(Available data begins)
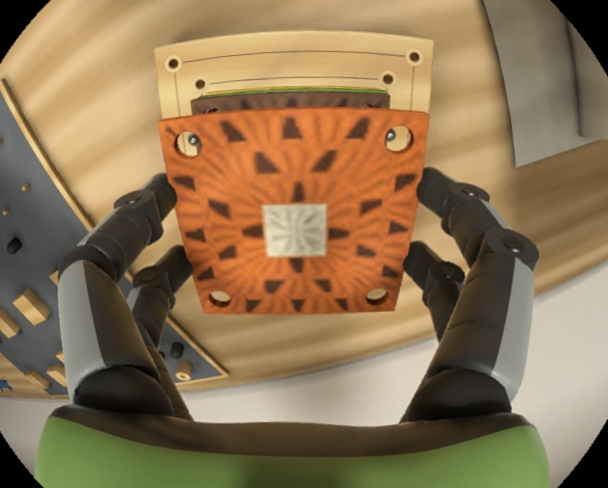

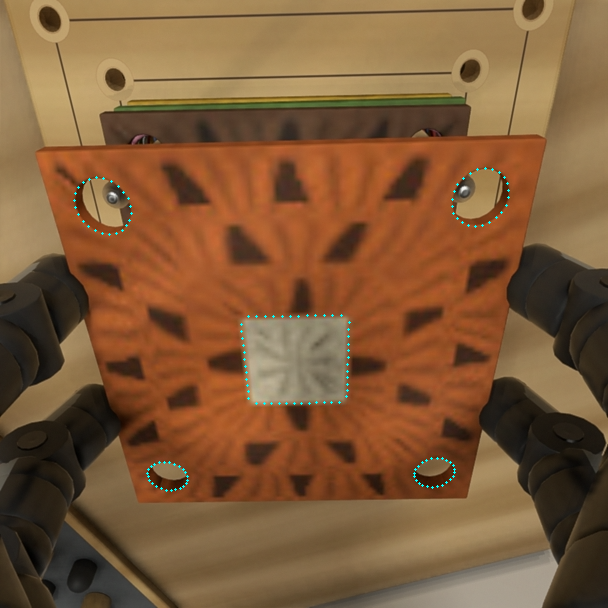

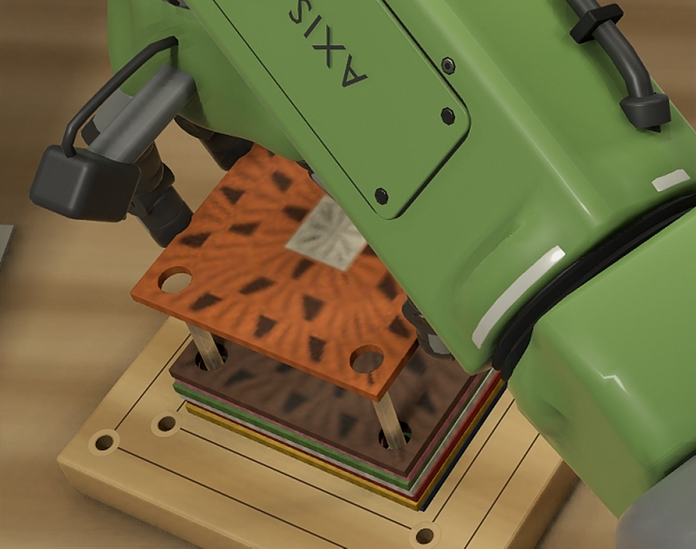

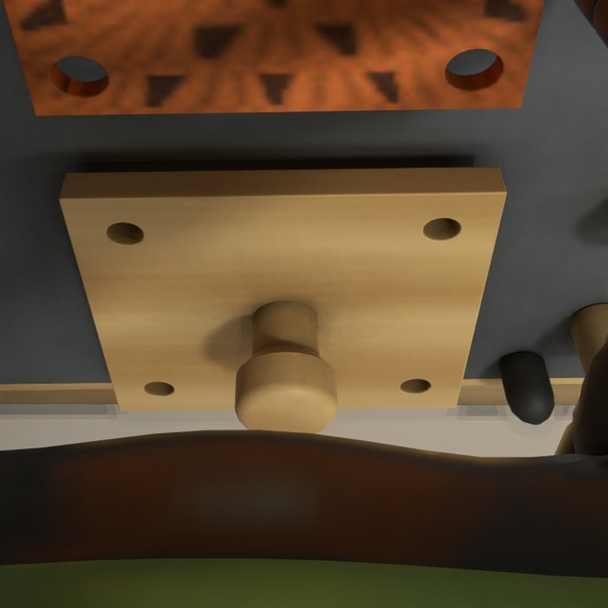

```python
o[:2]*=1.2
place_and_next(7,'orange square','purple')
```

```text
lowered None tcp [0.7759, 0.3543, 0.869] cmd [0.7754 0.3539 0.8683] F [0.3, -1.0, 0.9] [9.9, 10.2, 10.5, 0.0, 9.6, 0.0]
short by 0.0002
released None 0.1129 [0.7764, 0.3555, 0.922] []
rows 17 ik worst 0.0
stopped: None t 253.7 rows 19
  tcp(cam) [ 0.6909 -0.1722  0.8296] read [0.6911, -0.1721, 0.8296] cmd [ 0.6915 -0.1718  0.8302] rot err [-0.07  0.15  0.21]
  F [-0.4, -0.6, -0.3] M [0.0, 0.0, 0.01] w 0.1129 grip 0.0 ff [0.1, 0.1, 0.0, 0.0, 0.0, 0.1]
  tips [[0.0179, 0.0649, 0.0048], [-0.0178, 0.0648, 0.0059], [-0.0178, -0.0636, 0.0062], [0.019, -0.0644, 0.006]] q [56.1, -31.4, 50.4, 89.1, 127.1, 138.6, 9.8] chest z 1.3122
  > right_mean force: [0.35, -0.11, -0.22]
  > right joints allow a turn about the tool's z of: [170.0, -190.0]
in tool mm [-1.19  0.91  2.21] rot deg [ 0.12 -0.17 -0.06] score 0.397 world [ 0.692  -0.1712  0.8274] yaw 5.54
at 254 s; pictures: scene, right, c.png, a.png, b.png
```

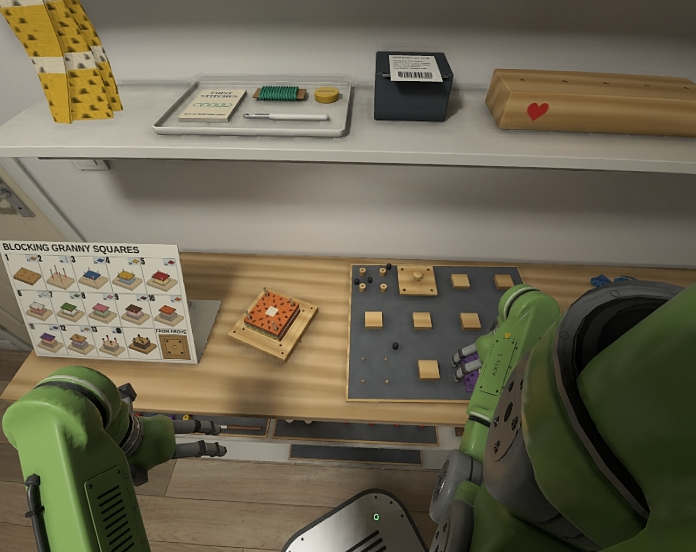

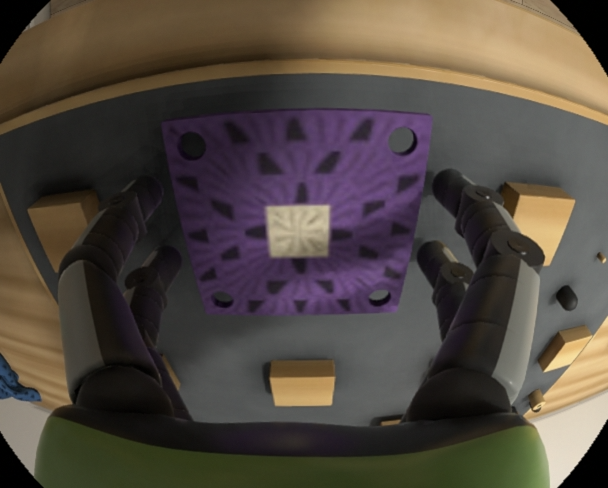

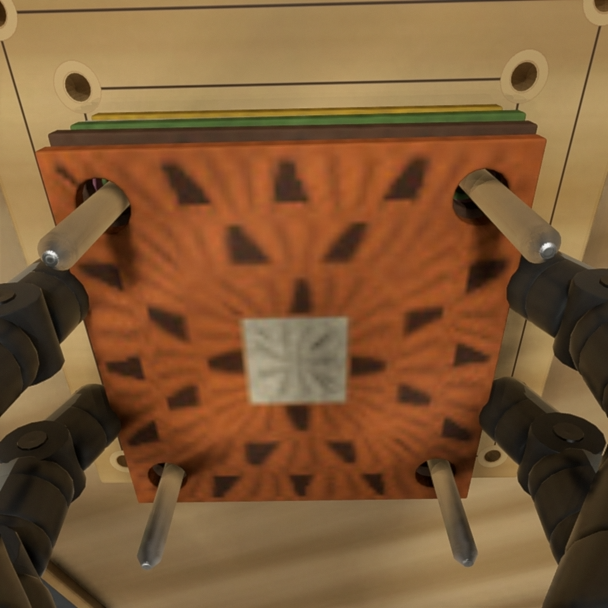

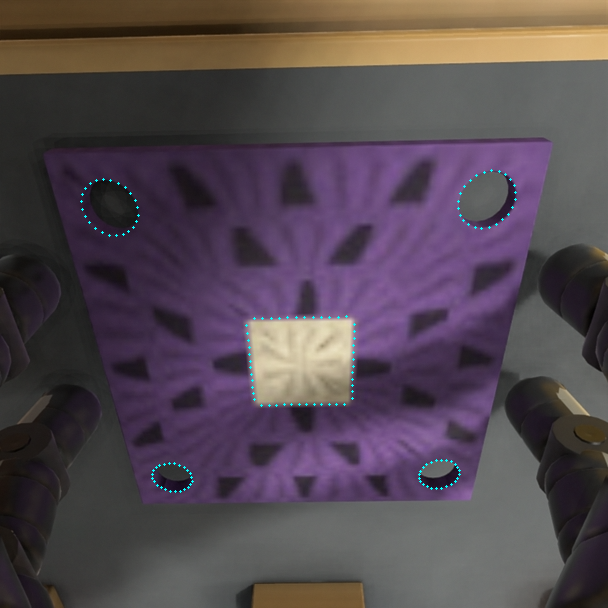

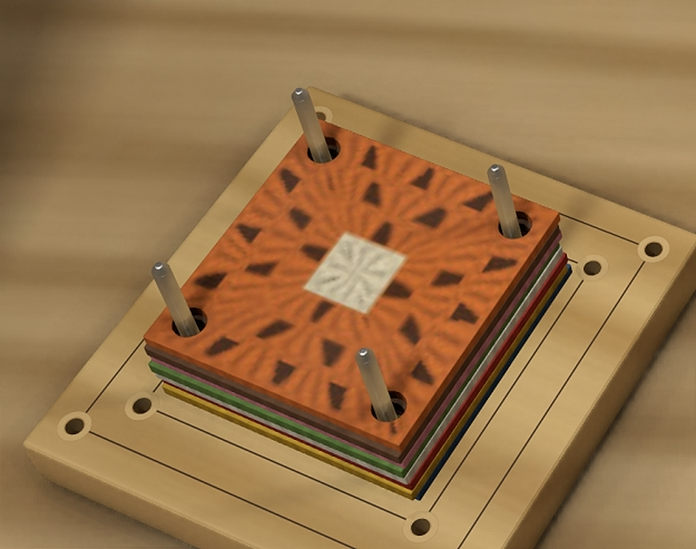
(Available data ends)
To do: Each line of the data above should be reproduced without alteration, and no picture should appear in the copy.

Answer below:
```python
o[:2]*=1.2
place_and_next(7,'orange square','purple')
```

```text
lowered None tcp [0.7759, 0.3543, 0.869] cmd [0.7754 0.3539 0.8683] F [0.3, -1.0, 0.9] [9.9, 10.2, 10.5, 0.0, 9.6, 0.0]
short by 0.0002
released None 0.1129 [0.7764, 0.3555, 0.922] []
rows 17 ik worst 0.0
stopped: None t 253.7 rows 19
  tcp(cam) [ 0.6909 -0.1722  0.8296] read [0.6911, -0.1721, 0.8296] cmd [ 0.6915 -0.1718  0.8302] rot err [-0.07  0.15  0.21]
  F [-0.4, -0.6, -0.3] M [0.0, 0.0, 0.01] w 0.1129 grip 0.0 ff [0.1, 0.1, 0.0, 0.0, 0.0, 0.1]
  tips [[0.0179, 0.0649, 0.0048], [-0.0178, 0.0648, 0.0059], [-0.0178, -0.0636, 0.0062], [0.019, -0.0644, 0.006]] q [56.1, -31.4, 50.4, 89.1, 127.1, 138.6, 9.8] chest z 1.3122
  > right_mean force: [0.35, -0.11, -0.22]
  > right joints allow a turn about the tool's z of: [170.0, -190.0]
in tool mm [-1.19  0.91  2.21] rot deg [ 0.12 -0.17 -0.06] score 0.397 world [ 0.692  -0.1712  0.8274] yaw 5.54
at 254 s; pictures: scene, right, c.png, a.png, b.png
```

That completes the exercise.